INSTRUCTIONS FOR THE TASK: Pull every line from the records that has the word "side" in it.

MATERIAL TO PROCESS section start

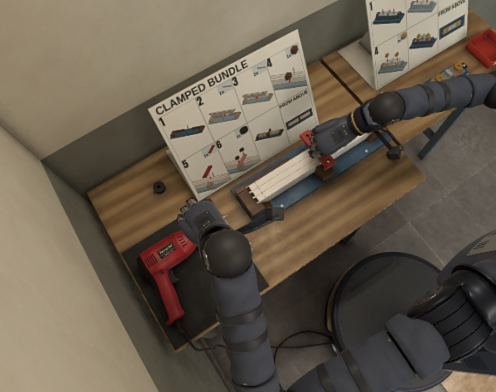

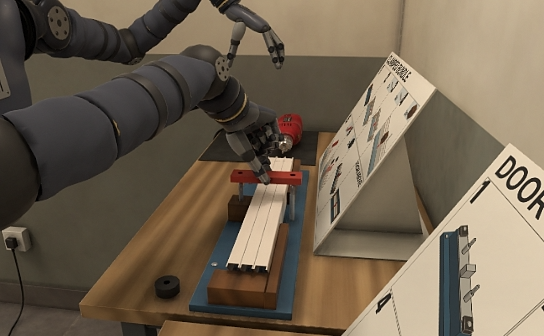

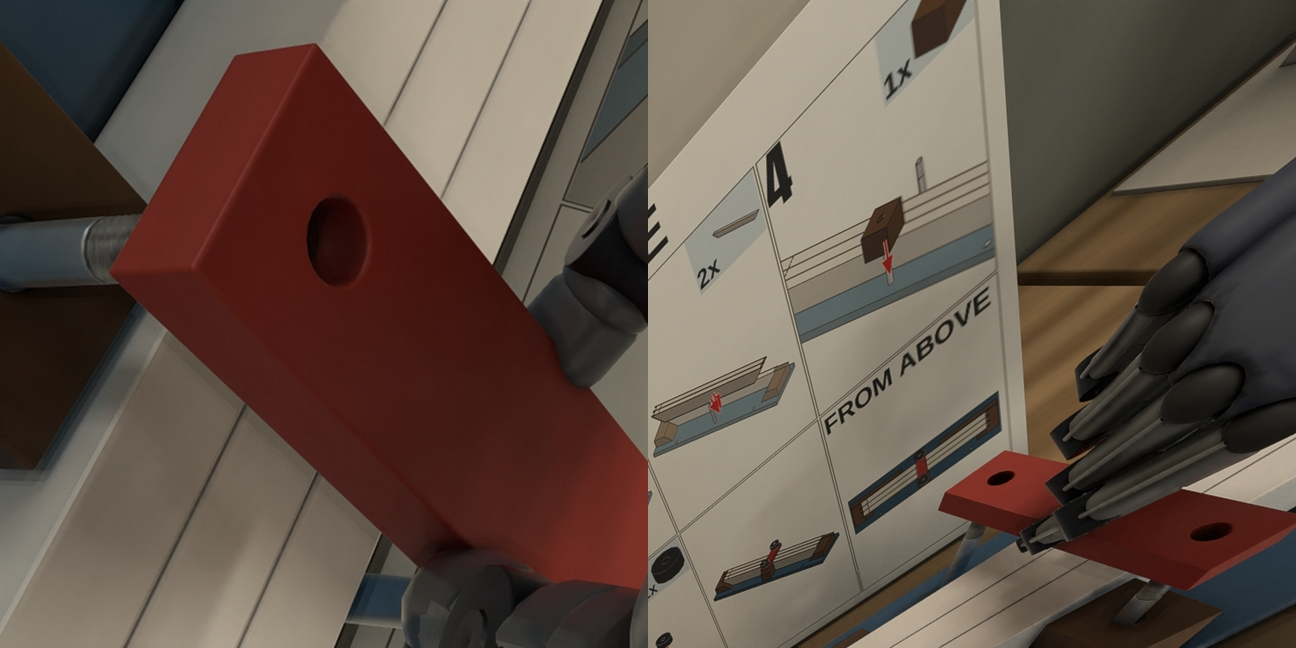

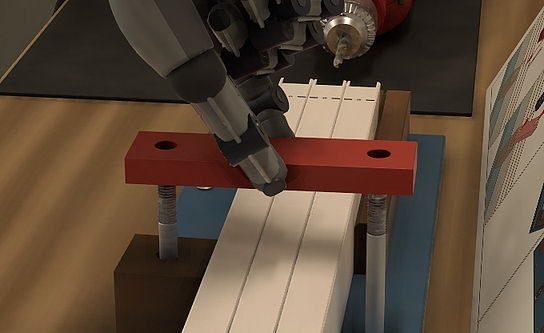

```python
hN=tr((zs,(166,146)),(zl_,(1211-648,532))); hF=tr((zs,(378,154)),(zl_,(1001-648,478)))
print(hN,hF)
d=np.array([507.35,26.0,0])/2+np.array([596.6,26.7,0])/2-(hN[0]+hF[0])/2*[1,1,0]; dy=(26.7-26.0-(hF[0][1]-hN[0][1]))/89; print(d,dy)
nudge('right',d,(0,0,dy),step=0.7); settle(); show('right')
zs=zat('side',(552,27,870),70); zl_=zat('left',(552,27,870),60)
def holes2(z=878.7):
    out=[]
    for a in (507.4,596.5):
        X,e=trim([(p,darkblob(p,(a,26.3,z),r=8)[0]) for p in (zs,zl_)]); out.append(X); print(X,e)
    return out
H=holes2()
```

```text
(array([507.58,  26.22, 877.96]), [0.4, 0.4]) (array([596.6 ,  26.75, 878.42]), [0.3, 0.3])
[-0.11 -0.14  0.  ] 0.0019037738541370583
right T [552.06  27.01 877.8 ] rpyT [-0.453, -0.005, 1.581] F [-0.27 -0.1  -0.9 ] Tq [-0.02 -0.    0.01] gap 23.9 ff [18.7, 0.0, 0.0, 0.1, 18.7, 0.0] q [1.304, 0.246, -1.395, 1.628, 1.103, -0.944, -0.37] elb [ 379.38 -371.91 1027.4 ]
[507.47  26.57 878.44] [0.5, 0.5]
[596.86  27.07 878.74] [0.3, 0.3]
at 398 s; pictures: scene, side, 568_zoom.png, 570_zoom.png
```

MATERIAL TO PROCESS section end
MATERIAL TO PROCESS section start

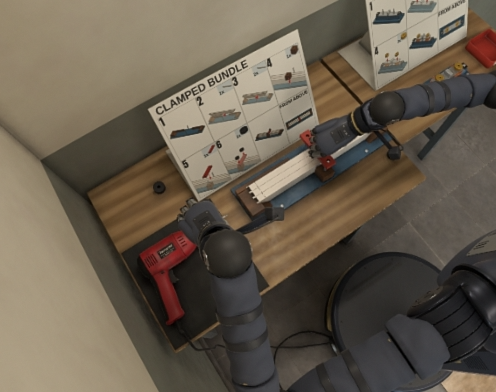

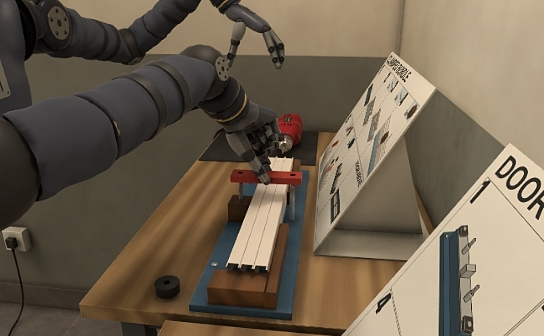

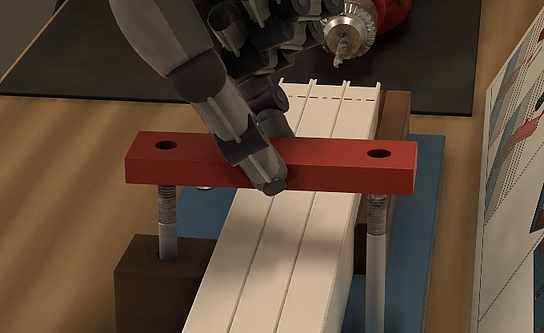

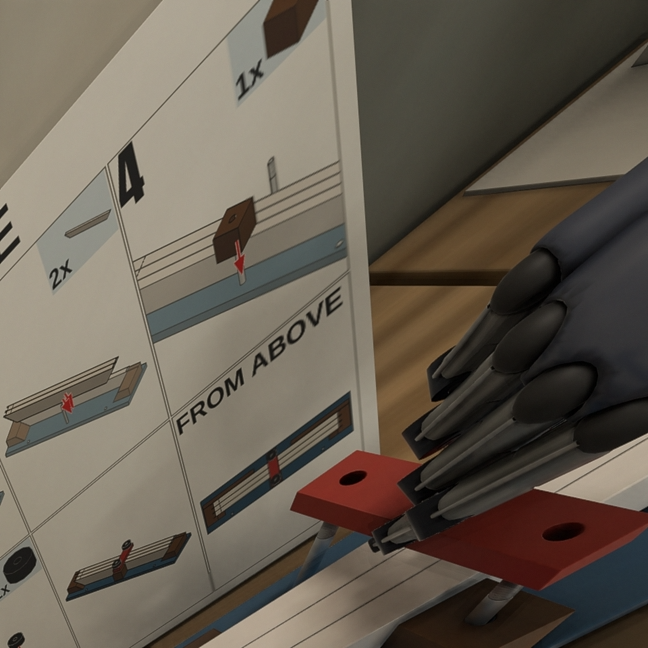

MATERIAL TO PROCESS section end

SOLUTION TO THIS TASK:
zs=zat('side',(552,27,870),70); zl_=zat('left',(552,27,870),60)
at 398 s; pictures: scene, side, 568_zoom.png, 570_zoom.png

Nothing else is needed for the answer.